How do you find an equation of the tangent line to the graph of #f(x) = e^(x/2) ln(x) # at its inflection point?

1 Answer
May 5, 2016

Find the inflection point, then find the equation of the tangent at that point.

Explanation:

#f(x) = e^(x/2) ln(x) #

Use the product rule to find #f'(x)#.

#f'(x) = 1/2e^(x/2) ln(x) +e^(x/2) 1/x#

# = (xe^(x/2)lnx+2e^(x/2))/(2x)#

# = (e^(x/2)(xlnx+2))/(2x)#

Now use the quotient and product rules to find #f''(x)#.

(Details omitted)

#f''(x) = (e^(x/2)(x^2lnx+4x-4))/(4x^2)#

Find point(s) of inflection
The denominator and the factor #e^(x/2)# are always positive, so the sign of #f''# depends only on the sign of

#x^2lnx+4x-4#

We do not have an algebraic algorithm for solving

#x^2lnx+4x-4 = 0#

But observe that at #x=1#, we have #4x-4 = 0#.

Furthermore, at #x=1# we know #lnx = 0#.

Therefore #x=1# is a solution.

Note that the domain of #f# is #(0,oo)#

If #0 < x < 1#, then #x^2lnx# is negative and #4x-4# is also negative. The sum of two negatives is negative. Therefore, #f''(x) < 0# for #x < 1#

If #x > 1#, then #x^2lnx# is positive and #4x-4# is also positive. The sum of two positives is positive. Therefore, #f''(x) > 0# for #x > 1#

This assures us that there cannot be two inflection points, and, since #f(1) = 0#, we find that #(1,0)# is the only point of inflection.

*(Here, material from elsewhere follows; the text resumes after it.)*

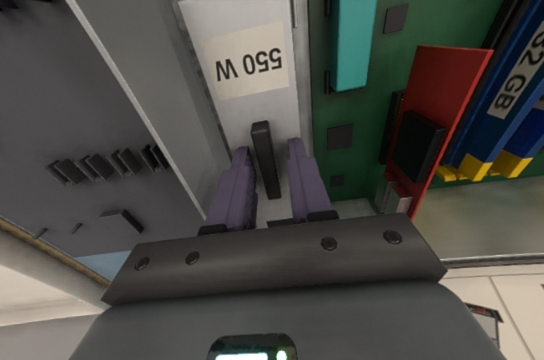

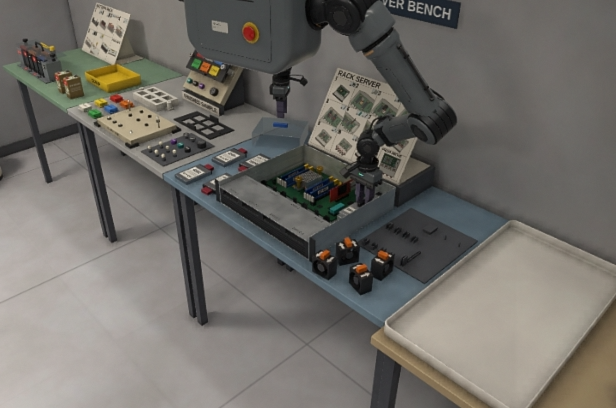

Find the equation of the tangent line

Recall (from above) that #f'(x) = (e^(x/2)(xlnx+2))/(2x)#

At #(1,0)#, the slope of the tangent is #f'(1) = e^(1/2) = sqrte#

The equation of the line through #(1,0)# with slope #m=sqrte# is

#y=sqrte(x-1)#

(Put this in general, standard or slope intercept form if needed.)